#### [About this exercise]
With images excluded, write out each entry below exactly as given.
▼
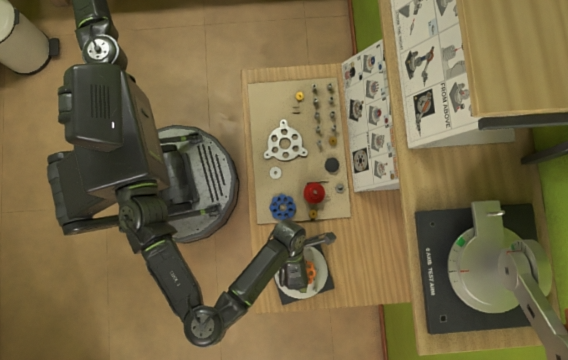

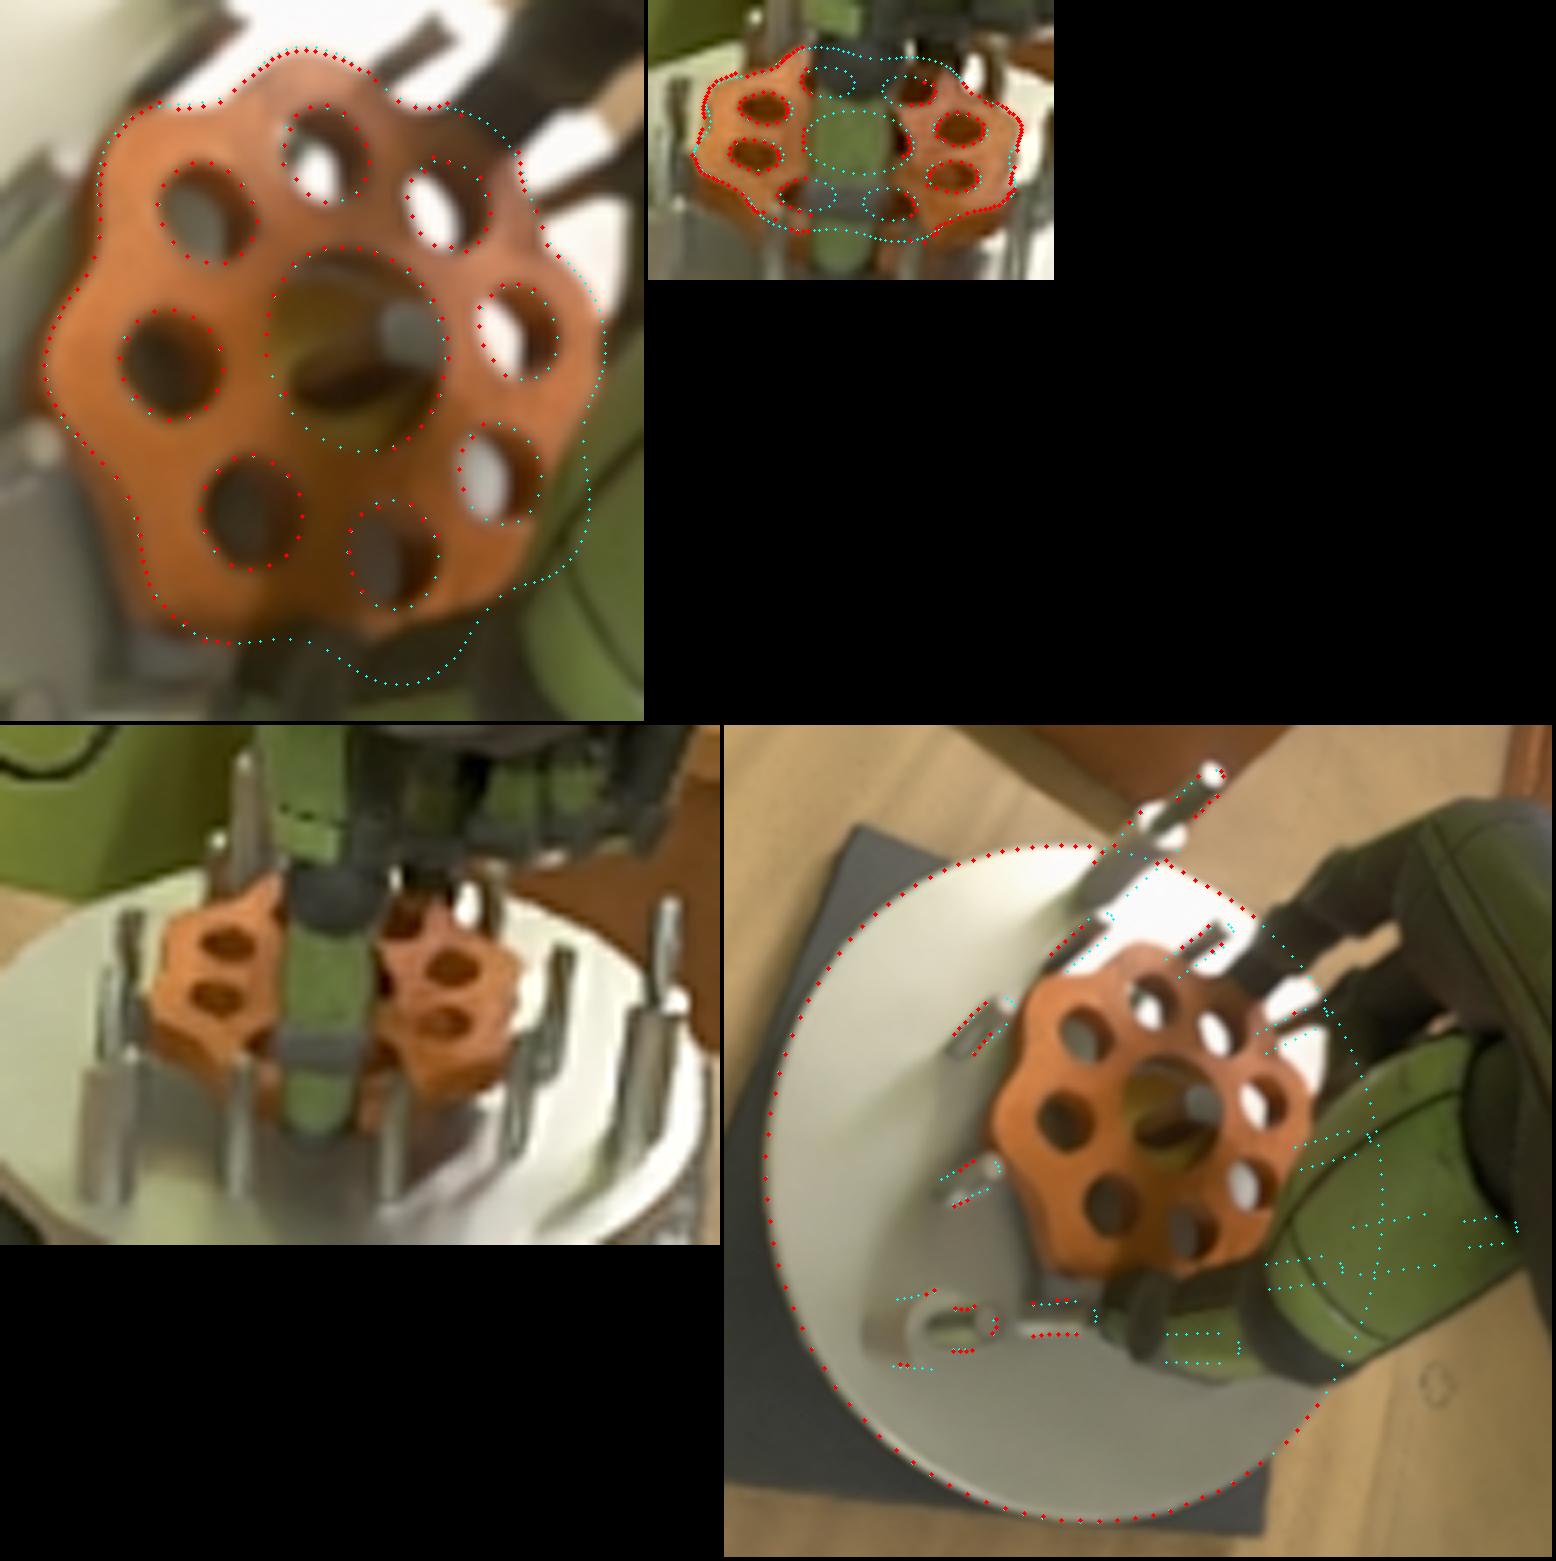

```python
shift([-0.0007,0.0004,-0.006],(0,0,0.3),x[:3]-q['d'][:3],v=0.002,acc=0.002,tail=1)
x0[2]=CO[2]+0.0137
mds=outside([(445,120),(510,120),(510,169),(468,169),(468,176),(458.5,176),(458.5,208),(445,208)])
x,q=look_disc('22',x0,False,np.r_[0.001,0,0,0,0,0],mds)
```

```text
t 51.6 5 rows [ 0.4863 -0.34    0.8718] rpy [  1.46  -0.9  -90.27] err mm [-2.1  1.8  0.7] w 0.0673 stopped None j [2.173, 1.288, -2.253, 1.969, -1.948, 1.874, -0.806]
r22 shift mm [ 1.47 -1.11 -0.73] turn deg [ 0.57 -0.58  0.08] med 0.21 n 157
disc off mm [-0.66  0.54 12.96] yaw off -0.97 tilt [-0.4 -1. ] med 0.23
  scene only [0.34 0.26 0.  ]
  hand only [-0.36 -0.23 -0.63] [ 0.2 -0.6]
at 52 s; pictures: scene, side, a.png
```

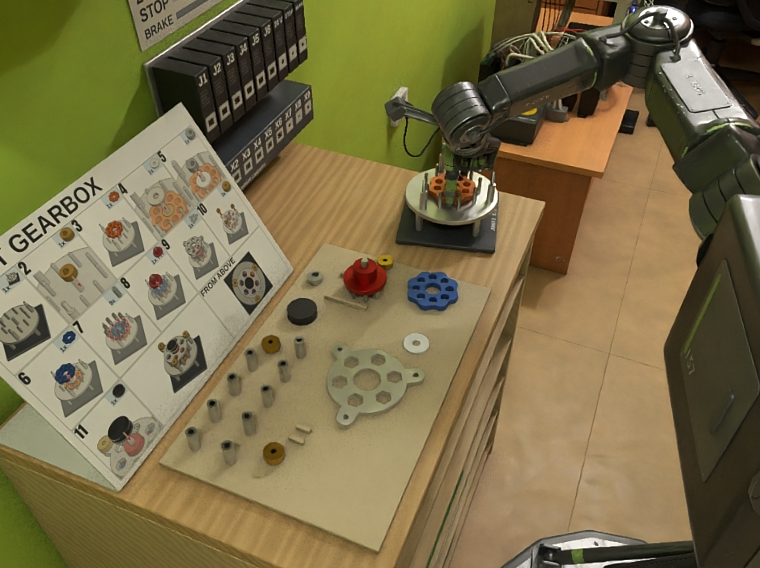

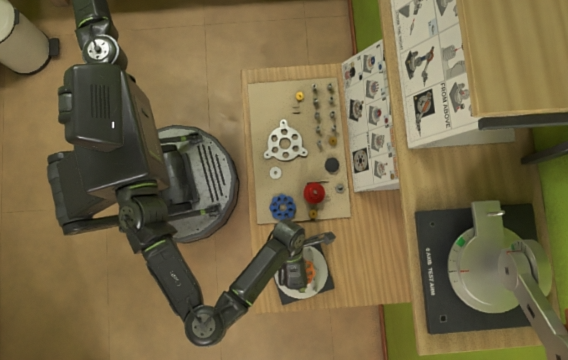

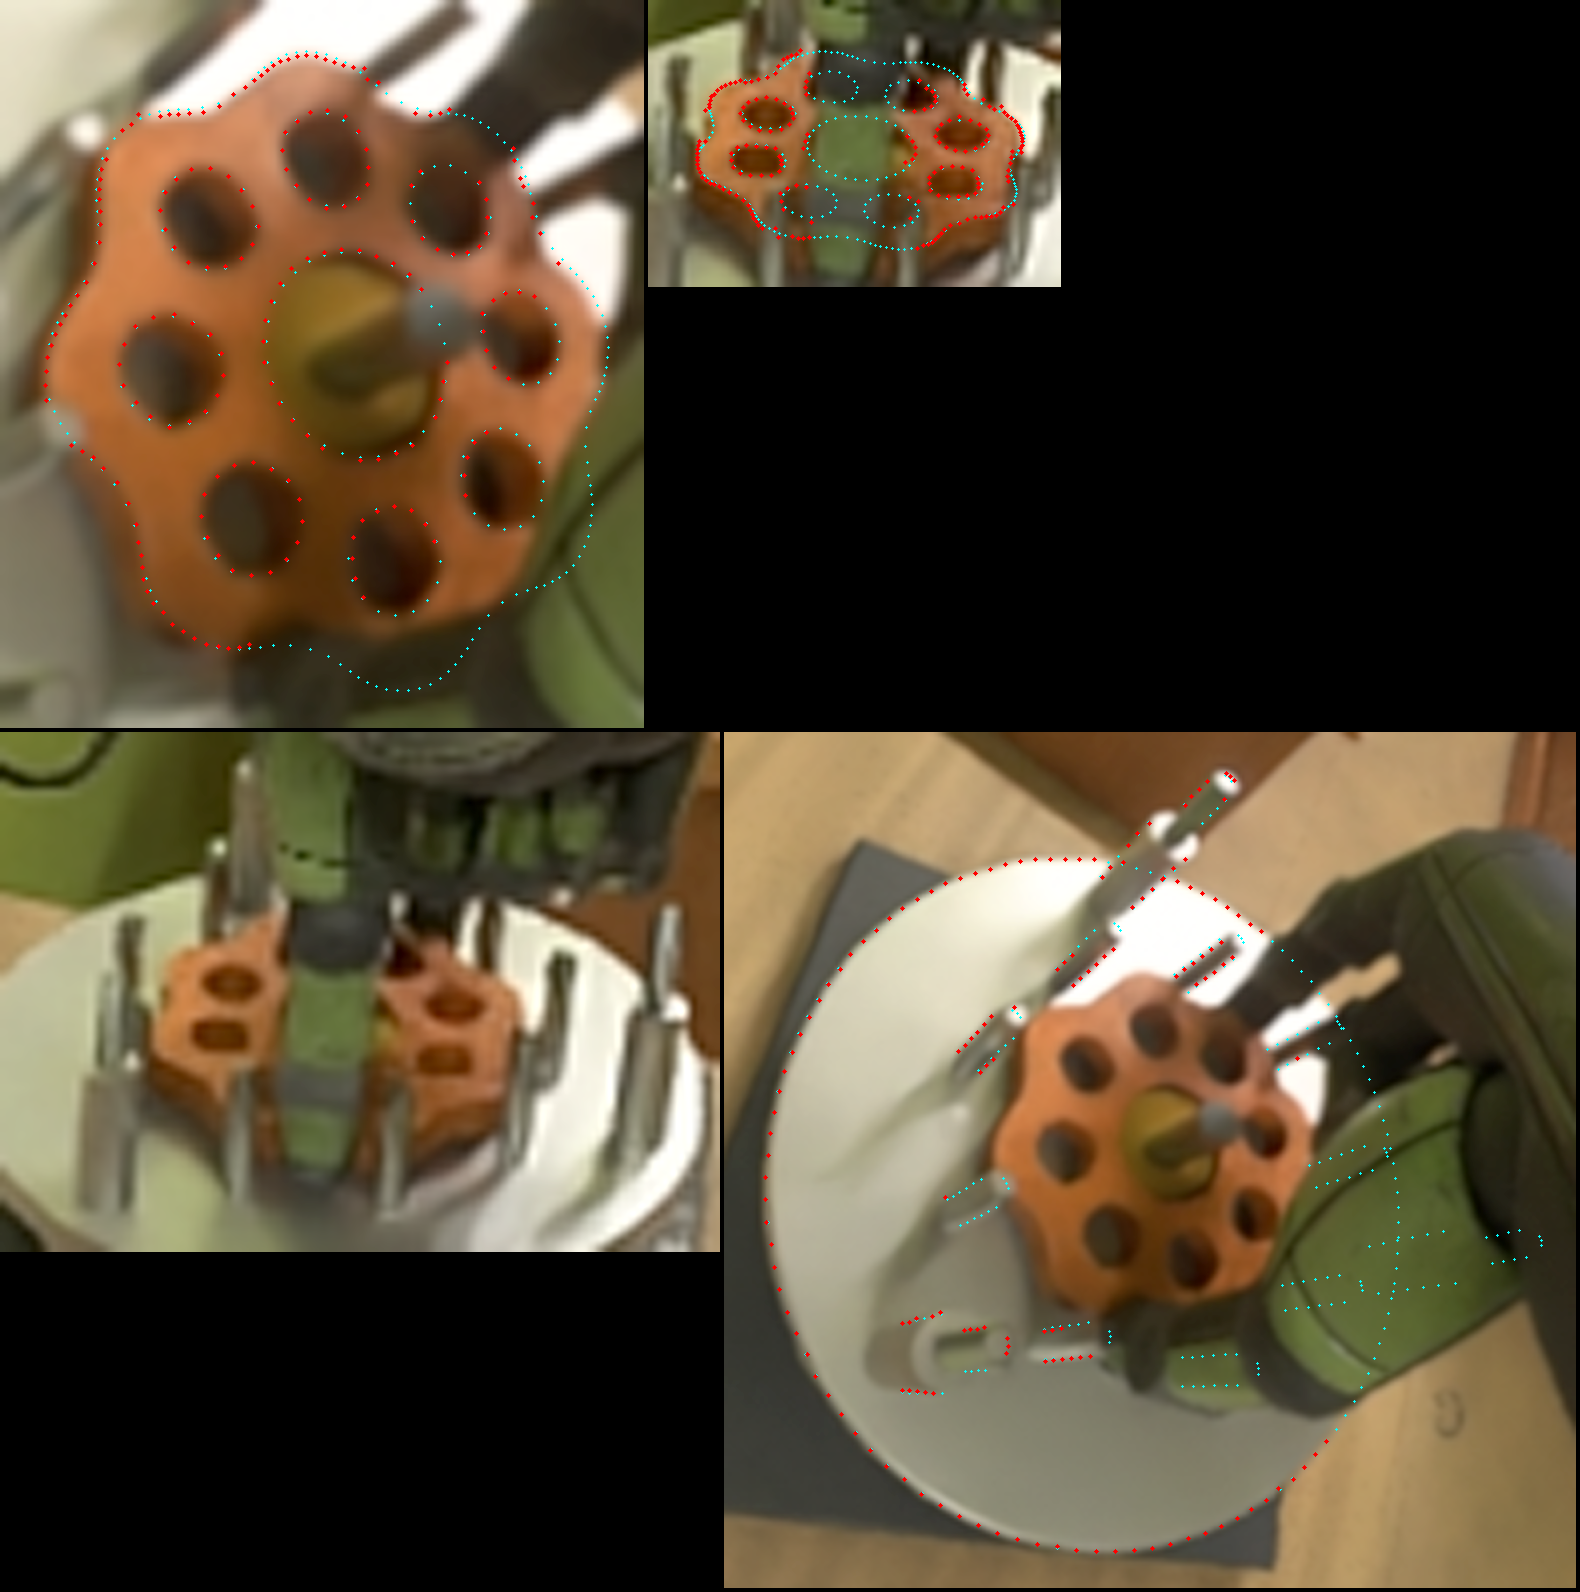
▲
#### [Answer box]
```python
shift([-0.0007,0.0004,-0.006],(0,0,0.3),x[:3]-q['d'][:3],v=0.002,acc=0.002,tail=1)
x0[2]=CO[2]+0.0137
mds=outside([(445,120),(510,120),(510,169),(468,169),(468,176),(458.5,176),(458.5,208),(445,208)])
x,q=look_disc('22',x0,False,np.r_[0.001,0,0,0,0,0],mds)
```

```text
t 51.6 5 rows [ 0.4863 -0.34    0.8718] rpy [  1.46  -0.9  -90.27] err mm [-2.1  1.8  0.7] w 0.0673 stopped None j [2.173, 1.288, -2.253, 1.969, -1.948, 1.874, -0.806]
r22 shift mm [ 1.47 -1.11 -0.73] turn deg [ 0.57 -0.58  0.08] med 0.21 n 157
disc off mm [-0.66  0.54 12.96] yaw off -0.97 tilt [-0.4 -1. ] med 0.23
  scene only [0.34 0.26 0.  ]
  hand only [-0.36 -0.23 -0.63] [ 0.2 -0.6]
at 52 s; pictures: scene, side, a.png
```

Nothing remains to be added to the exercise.